Depuis samedi, il n'arrête pas de penser à la petite Ali. Il n'arrête pas de penser à ce qu'il s'est passé à l'hôpital. Il n'arrive pas à oublier sa petite voix craintive qui demande qu'on la laisse.

« Je ne veux pas. Ils n'ont pas le droit... »

Ils n'ont pas le droit de quoi ? Qu'est-ce qu'elle voulait dire ? Pourquoi était-elle sortie de sa chambre ? Pourquoi s'était-elle cachée ?

Ses doigts le brulent soudainement et il lâche sa cigarette qui tombe sur le béton humide du trottoir.

_Merde ! il s'entend alors jurer en reculant d'un pas.

Il n'a pas eu le temps de tirer plus d'une latte ; ses pensées l'ont emporté à tel point qu'elle s'est consommée seule, avec l'aide du vent.

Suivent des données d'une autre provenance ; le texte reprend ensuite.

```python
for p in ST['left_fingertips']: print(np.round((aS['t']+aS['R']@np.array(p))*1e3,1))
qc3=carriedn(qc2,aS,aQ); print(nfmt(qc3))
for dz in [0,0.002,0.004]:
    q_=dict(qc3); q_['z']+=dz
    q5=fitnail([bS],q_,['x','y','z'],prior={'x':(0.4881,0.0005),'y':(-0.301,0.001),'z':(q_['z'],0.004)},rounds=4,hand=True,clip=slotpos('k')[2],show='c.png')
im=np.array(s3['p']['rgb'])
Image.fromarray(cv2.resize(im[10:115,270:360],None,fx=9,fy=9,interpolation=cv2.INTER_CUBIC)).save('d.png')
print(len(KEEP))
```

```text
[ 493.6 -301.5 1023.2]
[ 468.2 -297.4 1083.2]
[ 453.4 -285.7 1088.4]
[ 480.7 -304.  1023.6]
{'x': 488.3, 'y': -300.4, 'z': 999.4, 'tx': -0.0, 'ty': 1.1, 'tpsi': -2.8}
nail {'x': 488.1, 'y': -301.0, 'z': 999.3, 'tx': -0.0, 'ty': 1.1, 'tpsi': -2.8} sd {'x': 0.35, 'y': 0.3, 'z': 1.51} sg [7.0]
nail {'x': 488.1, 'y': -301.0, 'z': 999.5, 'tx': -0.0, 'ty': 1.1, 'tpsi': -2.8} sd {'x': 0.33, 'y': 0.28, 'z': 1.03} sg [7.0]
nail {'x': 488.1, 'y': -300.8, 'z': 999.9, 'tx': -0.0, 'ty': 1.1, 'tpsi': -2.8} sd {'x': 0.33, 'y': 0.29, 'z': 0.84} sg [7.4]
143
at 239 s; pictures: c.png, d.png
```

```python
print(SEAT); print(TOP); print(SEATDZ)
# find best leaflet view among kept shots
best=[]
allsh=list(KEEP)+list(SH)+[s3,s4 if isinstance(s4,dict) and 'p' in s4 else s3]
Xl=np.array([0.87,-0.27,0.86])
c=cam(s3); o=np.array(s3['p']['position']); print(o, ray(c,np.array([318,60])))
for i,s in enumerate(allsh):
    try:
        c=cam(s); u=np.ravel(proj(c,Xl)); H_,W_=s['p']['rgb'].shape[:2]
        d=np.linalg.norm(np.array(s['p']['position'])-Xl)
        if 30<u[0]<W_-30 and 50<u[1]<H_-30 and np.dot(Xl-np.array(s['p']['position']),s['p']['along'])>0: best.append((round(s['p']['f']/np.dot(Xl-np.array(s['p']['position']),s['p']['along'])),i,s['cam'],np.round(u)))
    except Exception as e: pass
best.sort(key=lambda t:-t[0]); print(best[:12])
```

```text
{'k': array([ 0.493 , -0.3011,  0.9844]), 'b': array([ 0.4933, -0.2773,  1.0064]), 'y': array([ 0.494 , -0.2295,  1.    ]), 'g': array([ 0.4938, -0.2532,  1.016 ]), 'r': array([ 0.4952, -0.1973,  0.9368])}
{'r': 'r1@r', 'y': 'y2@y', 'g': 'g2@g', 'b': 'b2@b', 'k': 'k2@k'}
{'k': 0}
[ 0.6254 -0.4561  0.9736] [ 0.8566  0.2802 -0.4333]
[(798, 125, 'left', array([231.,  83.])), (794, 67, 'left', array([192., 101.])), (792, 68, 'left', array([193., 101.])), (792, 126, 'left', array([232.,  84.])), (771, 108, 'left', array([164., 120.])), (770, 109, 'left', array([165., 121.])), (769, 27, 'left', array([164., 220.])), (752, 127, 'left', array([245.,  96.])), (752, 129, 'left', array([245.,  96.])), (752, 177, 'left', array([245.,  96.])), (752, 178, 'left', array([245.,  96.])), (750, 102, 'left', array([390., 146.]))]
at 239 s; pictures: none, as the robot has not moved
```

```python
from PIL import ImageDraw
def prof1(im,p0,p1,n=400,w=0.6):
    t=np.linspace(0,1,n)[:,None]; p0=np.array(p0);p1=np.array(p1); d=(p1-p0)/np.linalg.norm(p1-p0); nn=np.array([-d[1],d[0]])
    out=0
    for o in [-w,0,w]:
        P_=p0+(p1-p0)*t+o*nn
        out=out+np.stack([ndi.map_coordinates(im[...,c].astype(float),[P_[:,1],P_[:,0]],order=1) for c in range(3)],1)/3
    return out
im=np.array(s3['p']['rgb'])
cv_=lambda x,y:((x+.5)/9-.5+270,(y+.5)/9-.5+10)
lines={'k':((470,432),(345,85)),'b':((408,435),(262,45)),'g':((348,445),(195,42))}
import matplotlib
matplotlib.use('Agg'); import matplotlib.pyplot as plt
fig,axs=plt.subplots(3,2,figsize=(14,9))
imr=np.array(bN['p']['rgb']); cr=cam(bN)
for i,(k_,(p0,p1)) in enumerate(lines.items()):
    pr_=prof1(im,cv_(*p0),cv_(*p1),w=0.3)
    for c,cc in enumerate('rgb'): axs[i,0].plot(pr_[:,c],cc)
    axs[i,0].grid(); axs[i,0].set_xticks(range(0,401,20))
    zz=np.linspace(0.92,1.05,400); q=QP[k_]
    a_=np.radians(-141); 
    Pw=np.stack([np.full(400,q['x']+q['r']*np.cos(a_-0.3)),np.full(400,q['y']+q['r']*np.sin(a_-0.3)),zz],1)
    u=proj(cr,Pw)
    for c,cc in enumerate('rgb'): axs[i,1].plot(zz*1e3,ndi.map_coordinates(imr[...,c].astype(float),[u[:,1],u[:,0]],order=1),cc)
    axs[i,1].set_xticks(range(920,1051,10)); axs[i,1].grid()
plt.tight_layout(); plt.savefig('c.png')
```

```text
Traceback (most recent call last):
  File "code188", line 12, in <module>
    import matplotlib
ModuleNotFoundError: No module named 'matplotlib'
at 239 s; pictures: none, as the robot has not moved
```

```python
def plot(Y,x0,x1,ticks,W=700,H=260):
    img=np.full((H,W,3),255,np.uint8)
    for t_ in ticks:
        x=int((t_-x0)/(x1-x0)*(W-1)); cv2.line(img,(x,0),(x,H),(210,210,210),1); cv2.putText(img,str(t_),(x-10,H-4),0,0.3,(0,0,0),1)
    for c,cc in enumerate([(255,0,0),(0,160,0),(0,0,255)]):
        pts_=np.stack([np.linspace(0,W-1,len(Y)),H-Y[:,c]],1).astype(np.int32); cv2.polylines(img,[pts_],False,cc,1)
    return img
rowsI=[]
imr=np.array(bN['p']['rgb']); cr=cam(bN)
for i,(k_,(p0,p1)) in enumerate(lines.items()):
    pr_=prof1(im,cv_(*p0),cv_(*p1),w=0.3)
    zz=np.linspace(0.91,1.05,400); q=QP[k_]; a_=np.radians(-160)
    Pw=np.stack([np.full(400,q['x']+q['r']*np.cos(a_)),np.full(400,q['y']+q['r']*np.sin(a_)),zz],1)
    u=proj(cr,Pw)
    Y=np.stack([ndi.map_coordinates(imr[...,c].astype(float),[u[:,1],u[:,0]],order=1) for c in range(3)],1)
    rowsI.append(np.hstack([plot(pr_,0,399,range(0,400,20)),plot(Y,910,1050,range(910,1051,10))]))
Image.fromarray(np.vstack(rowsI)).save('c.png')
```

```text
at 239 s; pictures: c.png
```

Il ne lui restait plus que le filtre chaud entre les doigts, et c'est ce qui l'a brûlé.

Il écrase donc le mégot pour éviter un risque d'incendie et lève les yeux vers le ciel en ruminant.

Qui n'avait pas le droit de quoi ?

_Louis ? appelle brusquement une voix dans son dos en le faisant sursauter.

C'est Peter, son collègue de travail, qui sourit gentiment. Il a un dossier sous le bras et ses lunettes rondes tombent légèrement sur l'arrête fine de son nez.

_Je me demandais ce que tu faisais, tu es sorti fumer il y a vingt minutes déjà. On t'attend pour reprendre la réunion.

_Oh.

L'anglais parait émerger du brouillard dans lequel il était plongé depuis quelques minutes et il hoche simplement la tête.

_J'arrive.

*

Lorsqu'il pose le pied sur le terrain de soccer ce même mercredi, Léo ne tient plus en place. Il a enfilé une paire de short blanc et une marinière rouge (pour faire comme papa), et aborde fièrement ses nouvelles chaussures à crampons, spécialement achetée hier, pour l'occasion.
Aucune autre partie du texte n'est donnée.